When two or three additional hours had merged
the same afternoon in evening, some moving outlines might have
been observed against the sky on the summit of a wild lone hill in
that district. They circumscribed two men, having at present the
aspect of silhouettes, sitting in a dog-cart and pushing along in
the teeth of the wind. Scarcely a solitary house or man had been
visible along the whole dreary distance of open country they were
traversing; and now that night had begun to fall, the faint
twilight, which still gave an idea of the landscape to their
observation, was enlivened by the quiet appearance of the planet
Jupiter, momentarily gleaming in intenser brilliancy in front of
them, and by Sirius shedding his rays in rivalry from his position
over their shoulders. The only lights apparent on earth were some
spots of dull red, glowing here and there upon the distant hills,
which, as the driver of the vehicle gratuitously remarked to the
hirer, were smouldering fires for the consumption of peat and
gorse-roots, where the common was being broken up for agricultural
purposes. The wind prevailed with but little abatement from its
daytime boisterousness, three or four small clouds, delicate and
pale, creeping along under the sky southward to the Channel.

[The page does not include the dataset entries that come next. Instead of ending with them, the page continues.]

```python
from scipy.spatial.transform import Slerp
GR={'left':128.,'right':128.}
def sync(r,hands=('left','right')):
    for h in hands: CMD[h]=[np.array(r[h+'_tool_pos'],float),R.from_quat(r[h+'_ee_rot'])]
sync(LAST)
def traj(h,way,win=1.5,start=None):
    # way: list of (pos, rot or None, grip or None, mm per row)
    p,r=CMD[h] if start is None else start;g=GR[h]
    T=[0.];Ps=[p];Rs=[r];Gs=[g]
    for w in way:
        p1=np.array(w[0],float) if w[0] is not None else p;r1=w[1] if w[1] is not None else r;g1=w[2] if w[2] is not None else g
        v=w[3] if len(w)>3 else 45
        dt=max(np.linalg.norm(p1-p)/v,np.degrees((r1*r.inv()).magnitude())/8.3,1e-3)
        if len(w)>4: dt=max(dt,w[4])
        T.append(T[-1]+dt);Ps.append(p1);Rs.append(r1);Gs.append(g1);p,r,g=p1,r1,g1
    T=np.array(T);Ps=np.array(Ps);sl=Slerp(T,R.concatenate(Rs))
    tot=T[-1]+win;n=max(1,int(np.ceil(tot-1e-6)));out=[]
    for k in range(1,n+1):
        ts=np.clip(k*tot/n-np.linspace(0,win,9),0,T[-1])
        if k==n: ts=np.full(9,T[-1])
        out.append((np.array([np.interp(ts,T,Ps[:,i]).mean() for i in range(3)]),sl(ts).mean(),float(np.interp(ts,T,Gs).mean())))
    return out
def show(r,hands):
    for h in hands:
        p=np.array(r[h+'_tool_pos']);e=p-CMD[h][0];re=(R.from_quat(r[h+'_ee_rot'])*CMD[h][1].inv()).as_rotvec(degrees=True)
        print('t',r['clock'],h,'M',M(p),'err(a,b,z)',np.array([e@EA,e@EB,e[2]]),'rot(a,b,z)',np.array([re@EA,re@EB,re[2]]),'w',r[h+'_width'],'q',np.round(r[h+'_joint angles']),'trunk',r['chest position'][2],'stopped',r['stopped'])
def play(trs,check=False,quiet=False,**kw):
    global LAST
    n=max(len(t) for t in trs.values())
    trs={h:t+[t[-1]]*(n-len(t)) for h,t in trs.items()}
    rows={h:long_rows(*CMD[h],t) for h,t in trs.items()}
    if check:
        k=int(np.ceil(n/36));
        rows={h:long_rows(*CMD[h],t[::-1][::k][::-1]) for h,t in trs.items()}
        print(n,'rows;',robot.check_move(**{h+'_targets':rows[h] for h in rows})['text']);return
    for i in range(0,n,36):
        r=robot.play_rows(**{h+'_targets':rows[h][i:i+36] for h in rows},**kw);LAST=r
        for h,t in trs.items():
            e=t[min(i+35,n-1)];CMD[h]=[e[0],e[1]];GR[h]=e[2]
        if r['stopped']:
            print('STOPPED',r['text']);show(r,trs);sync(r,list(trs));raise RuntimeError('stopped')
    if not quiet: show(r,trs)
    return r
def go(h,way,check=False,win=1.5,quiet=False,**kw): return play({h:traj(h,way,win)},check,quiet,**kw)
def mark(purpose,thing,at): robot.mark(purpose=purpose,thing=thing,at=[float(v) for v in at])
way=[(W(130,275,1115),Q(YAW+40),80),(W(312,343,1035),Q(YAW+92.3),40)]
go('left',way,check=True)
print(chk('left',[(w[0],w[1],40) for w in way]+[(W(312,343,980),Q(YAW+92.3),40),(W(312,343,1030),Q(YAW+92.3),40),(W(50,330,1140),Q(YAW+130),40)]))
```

Fourteen of the sixteen miles intervening between the railway
terminus and the end of their journey had been gone over, when
they began to pass along the brink of a valley some miles in
extent, wherein the wintry skeletons of a more luxuriant
vegetation than had hitherto surrounded them proclaimed an
increased richness of soil, which showed signs of far more careful
enclosure and management than had any slopes they had yet passed.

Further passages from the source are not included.